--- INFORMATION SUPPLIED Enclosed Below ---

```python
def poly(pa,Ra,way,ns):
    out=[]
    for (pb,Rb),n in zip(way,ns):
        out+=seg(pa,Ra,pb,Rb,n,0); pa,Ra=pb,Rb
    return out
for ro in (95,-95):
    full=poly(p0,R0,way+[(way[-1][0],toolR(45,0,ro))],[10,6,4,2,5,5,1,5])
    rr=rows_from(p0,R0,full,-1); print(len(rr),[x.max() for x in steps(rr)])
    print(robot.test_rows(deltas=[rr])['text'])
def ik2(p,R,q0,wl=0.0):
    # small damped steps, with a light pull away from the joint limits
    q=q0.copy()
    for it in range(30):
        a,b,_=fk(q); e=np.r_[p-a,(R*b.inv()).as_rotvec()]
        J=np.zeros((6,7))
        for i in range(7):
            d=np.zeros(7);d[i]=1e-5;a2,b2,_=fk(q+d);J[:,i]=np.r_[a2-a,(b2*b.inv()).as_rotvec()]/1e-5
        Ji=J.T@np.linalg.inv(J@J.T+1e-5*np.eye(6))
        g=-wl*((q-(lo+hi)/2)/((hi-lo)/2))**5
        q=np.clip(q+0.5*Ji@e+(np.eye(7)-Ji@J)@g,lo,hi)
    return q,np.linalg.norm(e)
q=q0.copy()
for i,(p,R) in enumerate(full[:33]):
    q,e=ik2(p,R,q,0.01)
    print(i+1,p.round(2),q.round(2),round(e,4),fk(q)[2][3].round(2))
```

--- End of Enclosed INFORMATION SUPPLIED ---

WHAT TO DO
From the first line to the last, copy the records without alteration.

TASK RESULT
```python
def poly(pa,Ra,way,ns):
    out=[]
    for (pb,Rb),n in zip(way,ns):
        out+=seg(pa,Ra,pb,Rb,n,0); pa,Ra=pb,Rb
    return out
for ro in (95,-95):
    full=poly(p0,R0,way+[(way[-1][0],toolR(45,0,ro))],[10,6,4,2,5,5,1,5])
    rr=rows_from(p0,R0,full,-1); print(len(rr),[x.max() for x in steps(rr)])
    print(robot.test_rows(deltas=[rr])['text'])
def ik2(p,R,q0,wl=0.0):
    # small damped steps, with a light pull away from the joint limits
    q=q0.copy()
    for it in range(30):
        a,b,_=fk(q); e=np.r_[p-a,(R*b.inv()).as_rotvec()]
        J=np.zeros((6,7))
        for i in range(7):
            d=np.zeros(7);d[i]=1e-5;a2,b2,_=fk(q+d);J[:,i]=np.r_[a2-a,(b2*b.inv()).as_rotvec()]/1e-5
        Ji=J.T@np.linalg.inv(J@J.T+1e-5*np.eye(6))
        g=-wl*((q-(lo+hi)/2)/((hi-lo)/2))**5
        q=np.clip(q+0.5*Ji@e+(np.eye(7)-Ji@J)@g,lo,hi)
    return q,np.linalg.norm(e)
q=q0.copy()
for i,(p,R) in enumerate(full[:33]):
    q,e=ik2(p,R,q,0.01)
    print(i+1,p.round(2),q.round(2),round(e,4),fk(q)[2][3].round(2))
```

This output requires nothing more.